Abstract

Effects of monovalent cations and some anions on the electrical properties of the barnacle muscle fiber membrane were studied when the intra- or extracellular concentrations of those ions were altered by longitudinal intra-cellular injection. The resting potential of the normal fiber decreases linearly with increase of logarithm of [K(+)](out) and the decrement for a tenfold increase in [K(+)](out) is 58 mv when the product, [K(+)](out) .[Cl(-)](out), is kept constant. It also decreases with decreasing [K(+)](in) but is always less than expected theoretically. The deviation becomes larger as [K(+)](in) increases and the resting potential finally starts to decrease with increasing [K(+)](in) for [K(+)](in) > 250 mM. When the internal K(+) concentration is decreased the overshoot of the spike potential increases and the time course of the spike potential becomes more prolonged.

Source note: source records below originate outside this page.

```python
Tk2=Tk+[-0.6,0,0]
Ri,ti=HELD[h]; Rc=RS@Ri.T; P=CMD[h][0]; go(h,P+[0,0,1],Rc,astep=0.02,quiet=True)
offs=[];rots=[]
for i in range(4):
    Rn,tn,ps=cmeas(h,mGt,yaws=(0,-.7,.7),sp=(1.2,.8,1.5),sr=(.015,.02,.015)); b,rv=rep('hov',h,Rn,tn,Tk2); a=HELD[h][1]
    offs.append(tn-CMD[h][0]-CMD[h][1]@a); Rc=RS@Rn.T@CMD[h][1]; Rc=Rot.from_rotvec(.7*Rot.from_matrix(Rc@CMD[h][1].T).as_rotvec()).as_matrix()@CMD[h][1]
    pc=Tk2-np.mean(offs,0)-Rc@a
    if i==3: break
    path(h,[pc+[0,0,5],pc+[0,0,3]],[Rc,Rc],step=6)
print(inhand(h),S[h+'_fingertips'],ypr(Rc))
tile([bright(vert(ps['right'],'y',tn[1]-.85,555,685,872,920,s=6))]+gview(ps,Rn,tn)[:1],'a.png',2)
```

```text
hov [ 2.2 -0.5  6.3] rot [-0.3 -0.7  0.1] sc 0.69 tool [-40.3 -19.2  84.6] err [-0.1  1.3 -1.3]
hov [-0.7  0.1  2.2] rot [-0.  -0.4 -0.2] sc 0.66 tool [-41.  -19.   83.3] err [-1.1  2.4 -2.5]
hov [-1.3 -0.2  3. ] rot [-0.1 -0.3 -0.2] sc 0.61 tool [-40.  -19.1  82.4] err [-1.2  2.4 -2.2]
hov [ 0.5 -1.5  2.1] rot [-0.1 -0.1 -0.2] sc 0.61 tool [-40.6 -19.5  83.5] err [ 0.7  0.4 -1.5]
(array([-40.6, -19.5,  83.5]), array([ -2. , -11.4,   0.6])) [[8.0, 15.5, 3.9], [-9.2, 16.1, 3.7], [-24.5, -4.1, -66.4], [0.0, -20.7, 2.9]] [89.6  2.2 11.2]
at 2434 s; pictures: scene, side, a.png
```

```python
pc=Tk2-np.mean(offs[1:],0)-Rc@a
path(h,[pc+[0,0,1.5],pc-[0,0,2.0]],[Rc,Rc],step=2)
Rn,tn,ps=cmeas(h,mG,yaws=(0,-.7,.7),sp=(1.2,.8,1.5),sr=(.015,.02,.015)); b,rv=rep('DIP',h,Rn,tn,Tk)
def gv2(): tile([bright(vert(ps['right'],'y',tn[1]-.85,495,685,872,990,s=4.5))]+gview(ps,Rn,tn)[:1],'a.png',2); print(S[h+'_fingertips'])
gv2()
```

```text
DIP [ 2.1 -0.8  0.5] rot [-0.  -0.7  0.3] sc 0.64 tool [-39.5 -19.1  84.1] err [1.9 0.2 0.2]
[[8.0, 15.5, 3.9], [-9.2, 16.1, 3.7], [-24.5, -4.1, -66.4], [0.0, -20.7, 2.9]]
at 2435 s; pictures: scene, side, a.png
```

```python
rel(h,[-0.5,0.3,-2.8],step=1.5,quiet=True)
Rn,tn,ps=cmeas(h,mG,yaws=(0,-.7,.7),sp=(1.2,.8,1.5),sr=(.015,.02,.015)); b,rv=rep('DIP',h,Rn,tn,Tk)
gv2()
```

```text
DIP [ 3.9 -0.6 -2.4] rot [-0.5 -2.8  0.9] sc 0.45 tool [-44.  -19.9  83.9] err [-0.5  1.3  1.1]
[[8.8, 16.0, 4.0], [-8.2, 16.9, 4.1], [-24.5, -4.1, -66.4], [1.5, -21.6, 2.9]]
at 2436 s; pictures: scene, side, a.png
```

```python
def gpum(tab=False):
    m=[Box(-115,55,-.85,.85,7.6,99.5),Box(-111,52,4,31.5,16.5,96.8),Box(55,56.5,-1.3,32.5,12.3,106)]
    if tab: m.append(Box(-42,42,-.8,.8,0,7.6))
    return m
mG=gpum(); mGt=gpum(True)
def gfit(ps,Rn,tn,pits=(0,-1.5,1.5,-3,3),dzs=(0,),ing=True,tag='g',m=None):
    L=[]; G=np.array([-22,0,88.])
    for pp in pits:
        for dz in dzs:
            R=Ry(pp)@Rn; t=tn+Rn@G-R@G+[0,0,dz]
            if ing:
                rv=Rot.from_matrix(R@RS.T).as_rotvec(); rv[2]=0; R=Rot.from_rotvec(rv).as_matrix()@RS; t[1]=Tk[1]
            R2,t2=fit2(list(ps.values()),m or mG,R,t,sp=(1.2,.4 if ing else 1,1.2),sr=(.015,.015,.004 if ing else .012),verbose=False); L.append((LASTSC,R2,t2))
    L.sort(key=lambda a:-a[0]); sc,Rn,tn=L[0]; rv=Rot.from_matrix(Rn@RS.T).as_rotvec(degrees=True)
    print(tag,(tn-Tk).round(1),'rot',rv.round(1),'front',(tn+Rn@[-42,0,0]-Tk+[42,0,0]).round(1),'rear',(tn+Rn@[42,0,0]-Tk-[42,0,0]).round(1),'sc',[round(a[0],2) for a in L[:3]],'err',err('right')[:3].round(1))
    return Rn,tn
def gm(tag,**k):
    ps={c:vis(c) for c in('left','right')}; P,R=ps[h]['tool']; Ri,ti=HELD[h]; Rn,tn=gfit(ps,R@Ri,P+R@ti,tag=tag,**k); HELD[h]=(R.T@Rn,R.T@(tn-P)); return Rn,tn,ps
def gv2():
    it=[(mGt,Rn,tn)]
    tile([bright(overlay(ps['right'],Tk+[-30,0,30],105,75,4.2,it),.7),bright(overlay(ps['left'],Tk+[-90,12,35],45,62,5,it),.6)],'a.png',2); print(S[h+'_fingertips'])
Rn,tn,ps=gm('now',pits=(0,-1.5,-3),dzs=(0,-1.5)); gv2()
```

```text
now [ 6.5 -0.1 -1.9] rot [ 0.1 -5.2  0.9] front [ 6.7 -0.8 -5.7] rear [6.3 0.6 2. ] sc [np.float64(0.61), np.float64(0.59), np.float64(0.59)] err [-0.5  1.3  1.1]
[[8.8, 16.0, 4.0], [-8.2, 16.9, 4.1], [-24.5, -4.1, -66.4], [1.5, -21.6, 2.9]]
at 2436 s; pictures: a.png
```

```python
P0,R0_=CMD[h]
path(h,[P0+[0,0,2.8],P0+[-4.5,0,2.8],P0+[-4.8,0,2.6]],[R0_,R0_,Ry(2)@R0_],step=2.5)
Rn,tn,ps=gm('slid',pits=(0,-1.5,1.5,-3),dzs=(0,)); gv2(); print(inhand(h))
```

In substituting for the internal K(+), Na(+) and sucrose affect the resting and spike potentials similarly. Some organic cations (guanidine, choline, tris, and TMA) behave like sucrose while some other organic cations (TEA, TPA, and TBA) have a specific effect and prolong the spike potential if they are applied intracellularly or extracellularly. In all cases the active membrane potential increases linearly with the logarithm of [Ca(++)](out)/[K(+)](in) and the increment is about 29 mv for tenfold increase in this ratio. The fiber membrane is permeable to Cl(-) and other smaller anions (Br(-) and I(-)) but not to acetate(-) and larger anions (citrate(-), sulfate(-), and methanesulfonate(-)).